Dalam publikasi tersebut Indonesia mengalami penurunan 5 peringkat. Bagaimana daya saing Indonesia dibandingkan dengan negara-negara di Asean? berikut analisis Faisal Basri yang dikutip dari faisalbasri.com Kamis (10/10/2019):
World Economic Forum (WEF) baru saja merilis publikasi tahunannya berjudul “The Global Competitiveness Report 2019” yang berisi senarai indeks daya saing global (Global Competitiveness Index/GCI) 141 negara.
Peringkat pertama diraih oleh Singapura yang menggantikan posisi Amerika Serikat. Negeri Paman Sam turun ke peringkat kedua akibat perang dagang AS dengan China yang belum menunjukkan tanda-tanda mereda.
Dari kemungkinan skor tertinggi 100, Singapura memperoleh skor 84,8 pada 2019, naik dari 83,5 pada tahun 2018. Sebaliknya, skor Amerika Serikat turun dari 85,6 menjadi 83,7.
Baca Juga
Kabar kurang menggembirakan bagi Indonesia yang turun lima peringkat dari ke-45 tahun 2018 menjadi ke-50 tahun 2019. Penurunan peringkat yang cukup tajam ini disertai dengan penurunan skor, dari 64,9 menjadi 64,6. Berarti penurunan peringkat Indonesia bukan hanya karena negara-negara lain mengalami kenaikan skor melainkan juga karena skor daya saing Indonesia memburuk.
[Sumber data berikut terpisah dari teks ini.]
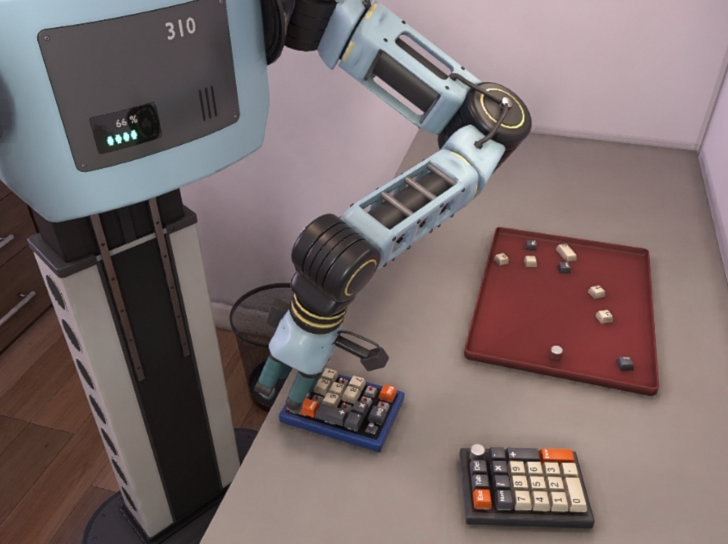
Peraga di atas hanya menampilkan ASEAN-6 dan BRICS (Brasil, Rusia, India, China, Afrika Selatan). Di antara ASEAN-6, hanya Indonesia dan Filipina yang mengalami penurunan skor, sementara itu India adalah satu-satunya negara BRICS yang mengalami penurunan skor, mengakibatkan posisi India merosot 10 peringkat.
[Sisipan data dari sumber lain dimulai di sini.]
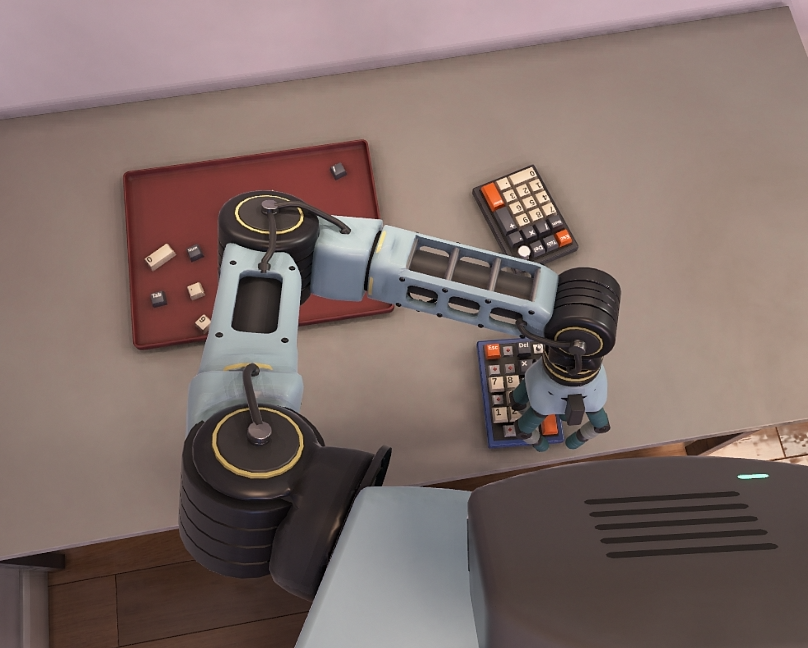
Malaysia dan Thailand sama-sama mengalami penurunan dua peringkat, namun skor kedua negara mengalami kenaikan. Berarti ada negara-negara yang sebelumnya di bawah mereka menikmati perbaikan skor daya saing yang lebih cepat. Dengan kata lain, peningkatan skor tidak otomatis meningkatkan peringkat. Laju kecepatan perbaikan juga turut menentukan kenaikan peringkat.
GCI merupakan indikator komposit dari 103 indikator yang dikelompokkan dalam 12 pilar. Skor terburuk Indonesia dialami oleh pilar ke-12 (innovation capability) yang hanya 37,7 dari skor tertinggi 100. Terburuk kedua adalah pilar ke-3 (ICT adoption), lalu pilar ke-8 (labor market), pilar pertama (institutions), dan pilar ke-7 (product market).
Pada pilar pertama, ada komponen atau indikator “transparency” yang hanya memiliki nilai sangat rendah, yaitu 38,0.
Pilar dengan skor tertinggi adalah “macroeconomic stability” (pilar ke-4). Sayangnya skor yang sangat tinggi (90) untuk stabilitas makroekonomi–yang merupakan prasyarat penting pertumbuhan ekonomi berkelanjutan–belum dapat dijadikan modal untuk mengerek daya saing, sehingga di ASEAN-6 Indonesia hanya lebih baik ketimbang Filipina dan Vietnam.
Perbaikan di Indonesia perlu diakselerasikan agar tidak disusul oleh Vietnam yang belakangan ini menunjukkan perbaikan pesat di berbagai bidang.